Orr responded, "Yes." But rather than explain why, or how, the Church of England is constrained, Orr spoke about the impact the Covid epidemic had on people. Orr then went on a rant against the Church of England (an odd choice, in my opinion) for participating in "madcap, highly contentious, politicized schemes", such as paying a hundreds of millions of pounds in reparations when the Church has only 11 billion pounds in assets, while "parishes are closing up and down country". And yet Orr also said that he can't think of a time when the country has needed more of what the Church can offer.
The rest of the conversation was not about whether Christians can participate in society, but how to infuse more Christianity into the world. Orr claimed that belief in God has tripled in the UK among 18-35 year olds (a surprising statistic, as every source I have found makes clear that faith in Britain is declining, with younger cohorts increasingly non-religious). He also stated that New Atheists are expressing regret, citing Ayaan Ali Hirsi Ali and Niall Ferguson as examples. (If this trend is more widespread, I have missed it.) Orr also finds the "intellectual credibility of Christianity" striking. (Again, Orr must travel in very different circles than I do.)
Orr made many unsubstantiated claims, including "Christianity feels new now", "Standard liberal policing in the public square has been dissolved on the Internet", "Liberal multiculturalism has dissolved connected communities", and "Affluenza has enabled us to forget the important things." Orr did not elaborate on any of these, so his meaning remains ambiguous.
Bennett brought the conversation's focus to Quebec. He asked Orr what the impact was of growing Muslim and Sikh populations on the public square, and how we occupy public square together as members of very different religions. Orr stated that secularists believe that secular and religion are antonyms, and that everything in the religion box is basically the same. He accused secularists of "tone deafness" by failing to understand the differences between Augustinian Christianity and Salafist Islam. He then went on to claim that "Islam is not compatible with post-Christian secular society."

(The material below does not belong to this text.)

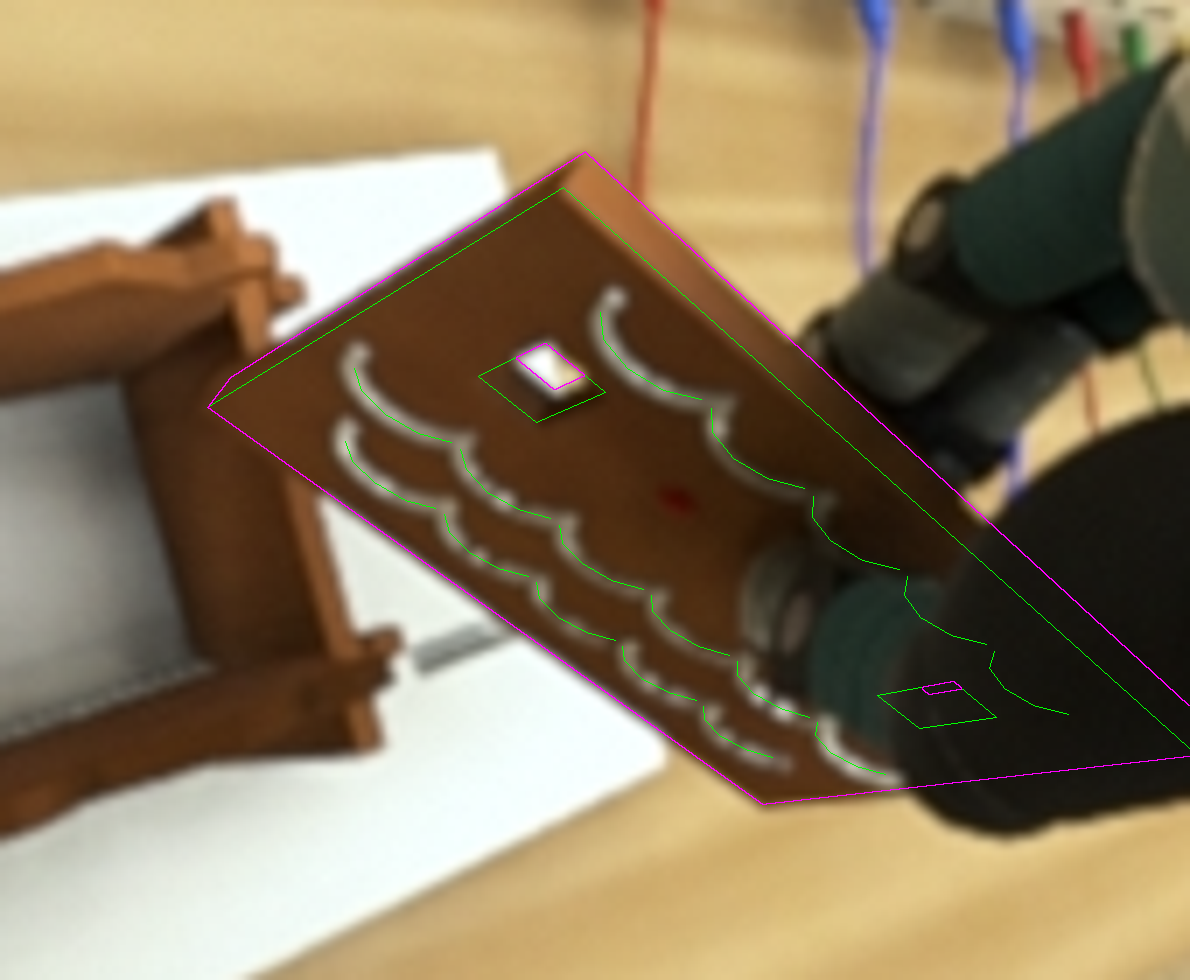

The Webinar ended with an appeal for Christians to "animate the sacred". Orr is aghast that the English Prime Minister and leader of the opposition are atheists; "at least Farage is a Christian, even if not a great one." Orr noted that the young are drawn to evangelical forms of Christianity. In Orr's view, the "great challenge" is to "reverse engineer the fourth century."
Overall, I found the webinar disappointing. The little time devoted to the question at hand indicated that Christians are indeed full participants in society, but that this is insufficient in an increasingly secular world. The problem, according to Bennett and Orr, is not that Christians are somehow prevented from participating in society - it's that Christians are insufficiently Christian in the 21st century. What Bennett and Orr decry as societal decay, I consider to be social progress. May secularism and pluralism continue to progress throughout the 21st century, and beyond.